В спектакле "Первого театра" заглавную роль исполняет Егор Овечкин – местный мастер-создатель "маленького человека". В активе артиста сонм несчастных, обреченных на пьянство и нищету, душевно убогих и психически калечных. Однако Герострат по сравнению с прежними образами – птица высокого полета. Образ сложный, динамичный. Герострат постоянно и стремительно меняется и сам точно не знает, кем он будет буквально через минуту: жалкий – дерзкий – мерзкий – страшный – беспомощный – опасный – искушающий – сладкоголосый – грубый – опустошенный – загадочный – примитивный – гениальный – безликий – откровенный – замкнутый. Продолжать можно бесконечно. Пользуясь природной органикой, Егор Овечкин исправно лепит свою легенду, но за рамки уже освоенного в предыдущих ролях не выходит.

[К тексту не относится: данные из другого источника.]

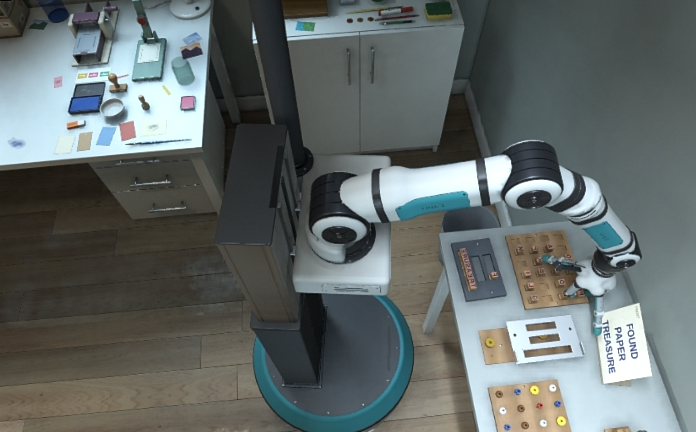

Спектакль "Первого театра" вообще не богат актерскими открытиями, хотя с поставленными режиссером задачами ансамбль справляется. Дарья Зырянова густо и жирно рисует тщеславную красавицу, которая всегда и во всем привыкла быть первой и, равно Герострату, не остановится ни перед чем. Занимательно истерит и страдает от возложенного на него бремени Майборода-Тиссаферон. Артем Находкин в роли архонта Клеона скрупулезно выводит Понтия Пилата. Массовка поет осанну кумирам, наматывает многозначительные круги, ходит строем, составляет хореографические фигуры и с готовностью встает под любые знамена. Отдельные сценические персонажи, правда, убивают невероятной сценической плоскостью, пошлостью, топорностью работы, но ближе к финалу к этому привыкаешь. Как и к тому, что текст Горина превосходит сценическую трактовку. Совпадение с реалиями сегодняшнего дня настолько очевидны, что захватывает дух. Когда правитель разрывается между законом и религией – зал смеется. Когда он делает выбор против народа, зато в пользу своей левой ноги – зрители начинают перешептываться. Когда сильные мира сего топят истину в крови, когда зло остается безнаказанным, бессилие окутывает публику, точно вата. Но за всеми этими откровениями стоит автор. На сцене режиссер идейно не довершает литературный текст. И буква проглатывает интерпретатора. Павел Южаков выдумывает много чего: нагоняет страстей, хмурит брови, надувает щеки, наполняет действо примочками и приемами, устремляется к авангарду, перепрыгивает на классику жанра, бросается к привычным юмористическим коленцам, грозит пальцем, пророчествует, накаляет, обостряет, углубляет, но магия его сцены оказывается слабее магии слова, которое артисты "Первого" пока не могут произнести естественно и чисто.